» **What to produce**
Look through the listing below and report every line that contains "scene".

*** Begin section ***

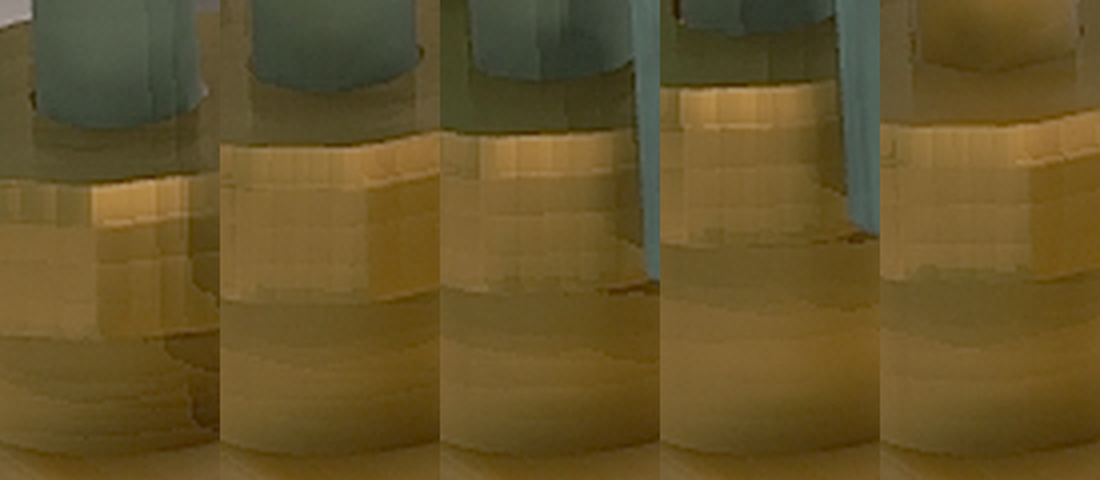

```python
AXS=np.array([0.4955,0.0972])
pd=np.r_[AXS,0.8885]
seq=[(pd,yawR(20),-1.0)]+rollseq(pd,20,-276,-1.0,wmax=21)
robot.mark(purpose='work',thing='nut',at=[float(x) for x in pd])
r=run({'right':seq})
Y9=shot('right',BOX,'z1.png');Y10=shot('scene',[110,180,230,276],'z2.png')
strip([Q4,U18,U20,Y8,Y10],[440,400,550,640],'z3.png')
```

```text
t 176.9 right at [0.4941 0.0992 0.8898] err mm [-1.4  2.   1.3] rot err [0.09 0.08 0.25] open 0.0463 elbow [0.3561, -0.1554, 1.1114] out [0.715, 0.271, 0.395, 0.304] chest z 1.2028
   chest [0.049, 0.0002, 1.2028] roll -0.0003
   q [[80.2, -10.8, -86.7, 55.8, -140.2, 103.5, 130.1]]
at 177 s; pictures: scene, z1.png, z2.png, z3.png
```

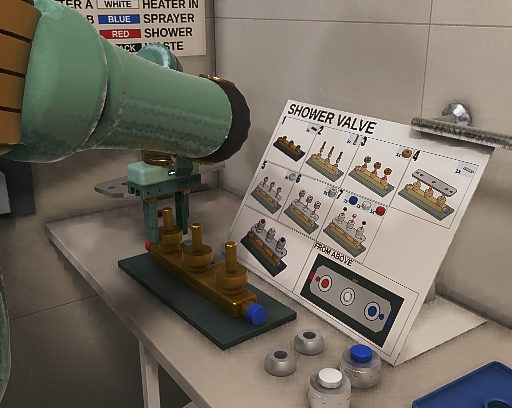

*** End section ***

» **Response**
Y9=shot('right',BOX,'z1.png');Y10=shot('scene',[110,180,230,276],'z2.png')
at 177 s; pictures: scene, z1.png, z2.png, z3.png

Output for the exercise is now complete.